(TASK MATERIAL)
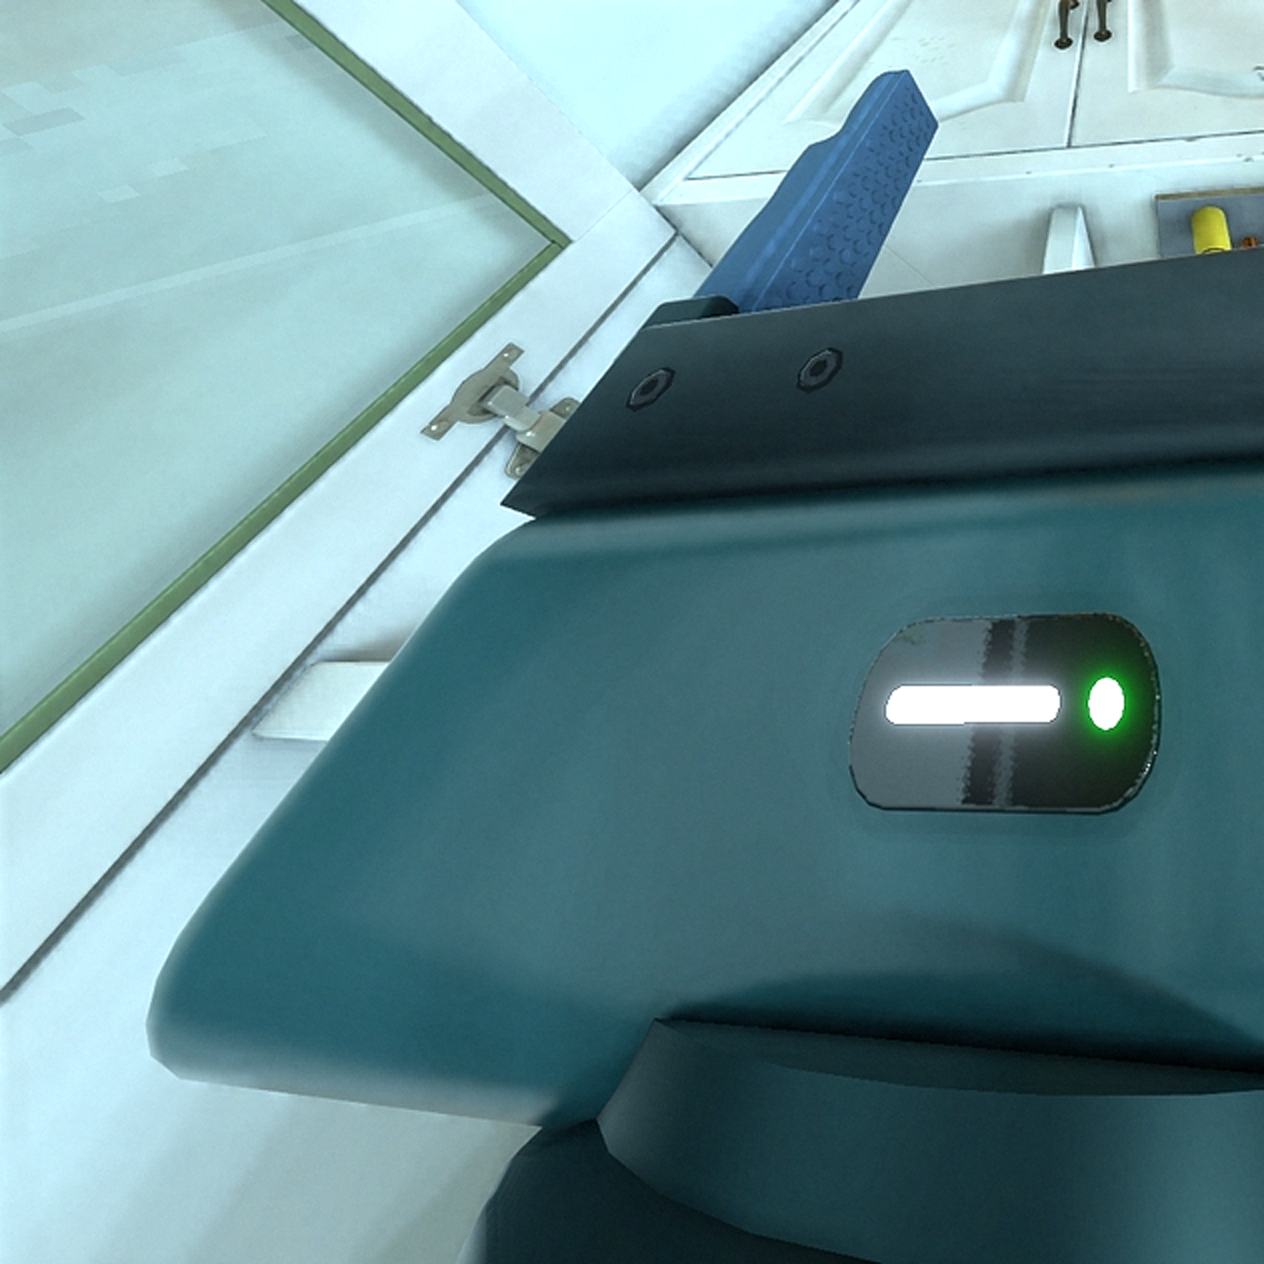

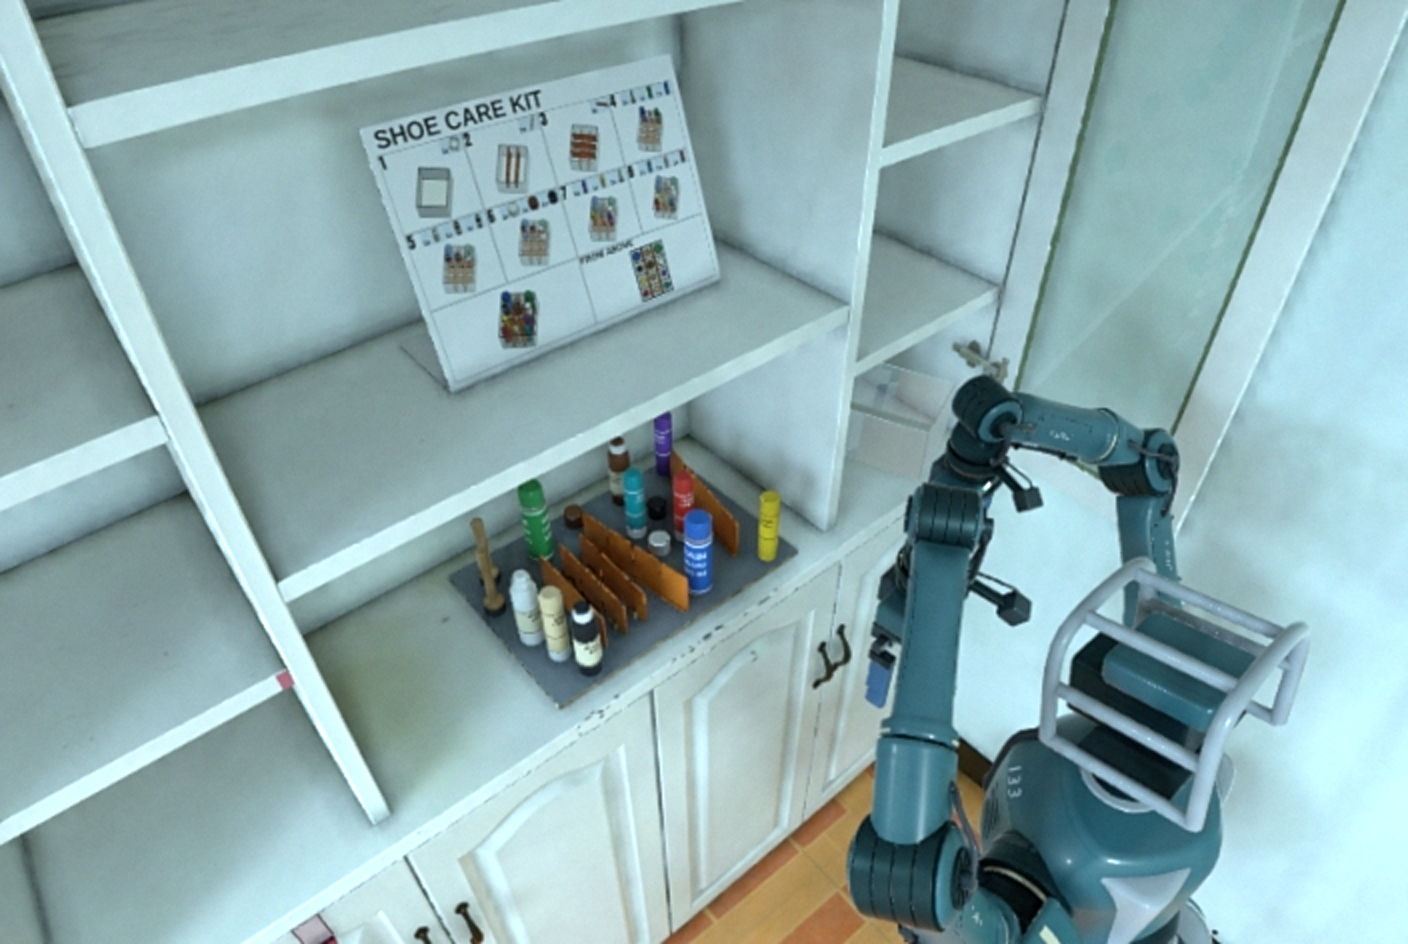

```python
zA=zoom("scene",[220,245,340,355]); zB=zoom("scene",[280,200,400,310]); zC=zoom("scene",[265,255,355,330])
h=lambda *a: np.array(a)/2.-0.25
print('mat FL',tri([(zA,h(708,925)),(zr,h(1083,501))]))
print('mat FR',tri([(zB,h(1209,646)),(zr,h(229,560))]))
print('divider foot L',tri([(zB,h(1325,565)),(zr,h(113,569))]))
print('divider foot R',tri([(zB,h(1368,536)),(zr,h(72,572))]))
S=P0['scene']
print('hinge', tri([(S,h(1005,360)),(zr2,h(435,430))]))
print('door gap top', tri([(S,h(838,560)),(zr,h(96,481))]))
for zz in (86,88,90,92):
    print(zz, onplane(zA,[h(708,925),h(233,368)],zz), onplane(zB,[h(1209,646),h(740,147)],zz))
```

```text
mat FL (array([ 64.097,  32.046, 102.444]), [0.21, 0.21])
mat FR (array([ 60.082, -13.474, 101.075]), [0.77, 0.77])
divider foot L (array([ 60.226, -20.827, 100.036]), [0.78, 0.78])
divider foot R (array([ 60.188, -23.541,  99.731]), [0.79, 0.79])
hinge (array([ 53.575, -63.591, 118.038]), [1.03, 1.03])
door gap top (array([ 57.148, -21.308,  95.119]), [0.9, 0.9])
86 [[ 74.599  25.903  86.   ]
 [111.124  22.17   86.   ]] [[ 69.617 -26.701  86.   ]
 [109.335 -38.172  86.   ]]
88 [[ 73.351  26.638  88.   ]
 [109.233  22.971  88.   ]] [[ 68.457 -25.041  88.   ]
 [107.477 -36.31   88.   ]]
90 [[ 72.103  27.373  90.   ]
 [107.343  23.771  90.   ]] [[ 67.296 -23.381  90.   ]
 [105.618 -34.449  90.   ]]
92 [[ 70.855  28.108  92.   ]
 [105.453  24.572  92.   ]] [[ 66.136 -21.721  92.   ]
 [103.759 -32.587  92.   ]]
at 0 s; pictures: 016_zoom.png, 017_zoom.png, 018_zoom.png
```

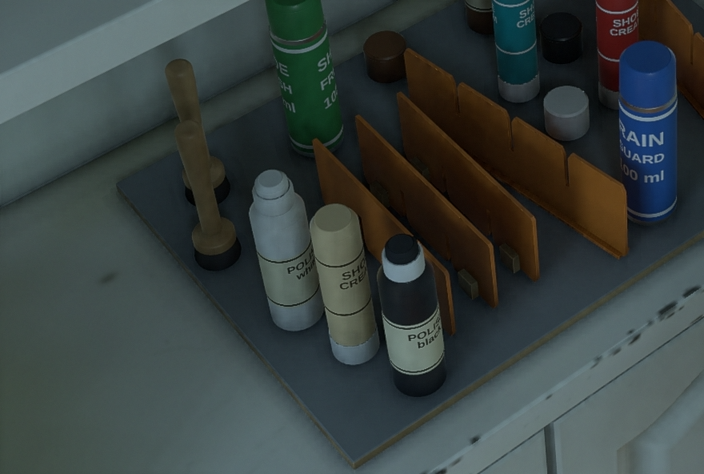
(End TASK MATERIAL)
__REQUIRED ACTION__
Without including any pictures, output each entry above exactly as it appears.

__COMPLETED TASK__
```python
zA=zoom("scene",[220,245,340,355]); zB=zoom("scene",[280,200,400,310]); zC=zoom("scene",[265,255,355,330])
h=lambda *a: np.array(a)/2.-0.25
print('mat FL',tri([(zA,h(708,925)),(zr,h(1083,501))]))
print('mat FR',tri([(zB,h(1209,646)),(zr,h(229,560))]))
print('divider foot L',tri([(zB,h(1325,565)),(zr,h(113,569))]))
print('divider foot R',tri([(zB,h(1368,536)),(zr,h(72,572))]))
S=P0['scene']
print('hinge', tri([(S,h(1005,360)),(zr2,h(435,430))]))
print('door gap top', tri([(S,h(838,560)),(zr,h(96,481))]))
for zz in (86,88,90,92):
    print(zz, onplane(zA,[h(708,925),h(233,368)],zz), onplane(zB,[h(1209,646),h(740,147)],zz))
```

```text
mat FL (array([ 64.097,  32.046, 102.444]), [0.21, 0.21])
mat FR (array([ 60.082, -13.474, 101.075]), [0.77, 0.77])
divider foot L (array([ 60.226, -20.827, 100.036]), [0.78, 0.78])
divider foot R (array([ 60.188, -23.541,  99.731]), [0.79, 0.79])
hinge (array([ 53.575, -63.591, 118.038]), [1.03, 1.03])
door gap top (array([ 57.148, -21.308,  95.119]), [0.9, 0.9])
86 [[ 74.599  25.903  86.   ]
 [111.124  22.17   86.   ]] [[ 69.617 -26.701  86.   ]
 [109.335 -38.172  86.   ]]
88 [[ 73.351  26.638  88.   ]
 [109.233  22.971  88.   ]] [[ 68.457 -25.041  88.   ]
 [107.477 -36.31   88.   ]]
90 [[ 72.103  27.373  90.   ]
 [107.343  23.771  90.   ]] [[ 67.296 -23.381  90.   ]
 [105.618 -34.449  90.   ]]
92 [[ 70.855  28.108  92.   ]
 [105.453  24.572  92.   ]] [[ 66.136 -21.721  92.   ]
 [103.759 -32.587  92.   ]]
at 0 s; pictures: 016_zoom.png, 017_zoom.png, 018_zoom.png
```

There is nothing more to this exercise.